Algunos cactus tienen una forma de reproducirse digna de una obra de ingeniería. Desde distintos puntos de sus hojas alargadas emancipan pequeñas formas arrepolladas, que cuando están listas caen sin resentimiento al piso que les toque. Como la fábula bíblica algunos en la piedra, otros en la arena, otros en la tierra fértil. Todos son distintos ¿Tienen un nombre antes o después de desprenderse de la hoja madre? Los que caen en piedra mueren boqueando al lado de los que logran inmiscuir sus raíces en el piso.
La planta inmutable ni inclina una hoja para ver que pasa. Es una con el universo. No duda.

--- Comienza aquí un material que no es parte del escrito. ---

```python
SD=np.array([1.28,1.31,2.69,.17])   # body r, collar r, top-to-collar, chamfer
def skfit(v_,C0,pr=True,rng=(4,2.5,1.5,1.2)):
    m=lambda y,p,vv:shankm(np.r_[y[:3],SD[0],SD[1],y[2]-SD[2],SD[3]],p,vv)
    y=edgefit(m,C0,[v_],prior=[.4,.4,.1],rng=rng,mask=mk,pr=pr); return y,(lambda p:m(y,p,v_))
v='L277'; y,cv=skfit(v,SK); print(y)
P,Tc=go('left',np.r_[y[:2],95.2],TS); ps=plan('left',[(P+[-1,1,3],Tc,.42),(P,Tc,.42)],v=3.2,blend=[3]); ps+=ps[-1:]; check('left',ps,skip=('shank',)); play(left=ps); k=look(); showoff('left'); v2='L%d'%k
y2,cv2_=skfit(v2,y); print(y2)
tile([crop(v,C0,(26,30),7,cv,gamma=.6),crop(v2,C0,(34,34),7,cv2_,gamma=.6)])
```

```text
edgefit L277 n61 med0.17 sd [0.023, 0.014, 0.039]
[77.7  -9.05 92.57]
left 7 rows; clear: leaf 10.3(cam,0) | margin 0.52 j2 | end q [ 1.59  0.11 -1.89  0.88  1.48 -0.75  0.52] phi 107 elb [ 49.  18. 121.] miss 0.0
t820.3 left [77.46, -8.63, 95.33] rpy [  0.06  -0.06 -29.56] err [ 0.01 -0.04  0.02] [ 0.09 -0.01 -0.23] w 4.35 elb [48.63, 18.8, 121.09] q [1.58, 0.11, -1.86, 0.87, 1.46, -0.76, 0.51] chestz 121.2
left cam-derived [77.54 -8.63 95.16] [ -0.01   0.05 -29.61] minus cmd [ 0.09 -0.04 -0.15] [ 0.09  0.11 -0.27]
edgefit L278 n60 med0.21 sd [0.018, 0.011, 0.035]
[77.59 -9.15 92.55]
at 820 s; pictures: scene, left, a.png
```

Otros cactus desarrollan hijos que crecen de su propio ser, como continuaciones informes de los brazos que no tienen. Los hijos llegan a lo más alto y desde allí, sí ven el horizonte.
Como pollitos, los hijos de los más pinchudos, se arremolinan en torno a su madre.
Detrás de sus feroces púas dobles se esconden los sensibles de alma, incomprendidos que se defienden antes de preguntar quién viene.
En el fondo arenoso sobreviven los moribundos de varias batallas perdidas. Se aferran a la vida empecinadamente. Protegen sus hojas feas como tesoros indescifrables a la espera de que mejores tiempos los conviertan en cenicienta.
Matemática universal, códigos y retruécanos del destino. Intérpretes silenciosos de una sinfonía milenaria y al alcance de la mano, nos cuentan sus secretos a los torpes humanos que somos y que lloramos por las cuentas del almacén.
Asustados y chismosos contabilizamos las muertes que no nos tocan aún. Vecinas atropelladas, nos juntamos acobardados en la punta de la esquina para regodearnos de nuestra suerte. Miserable.
Allá en el patio, los cactus viven y mueren, sin gritos entre las macetas viejas.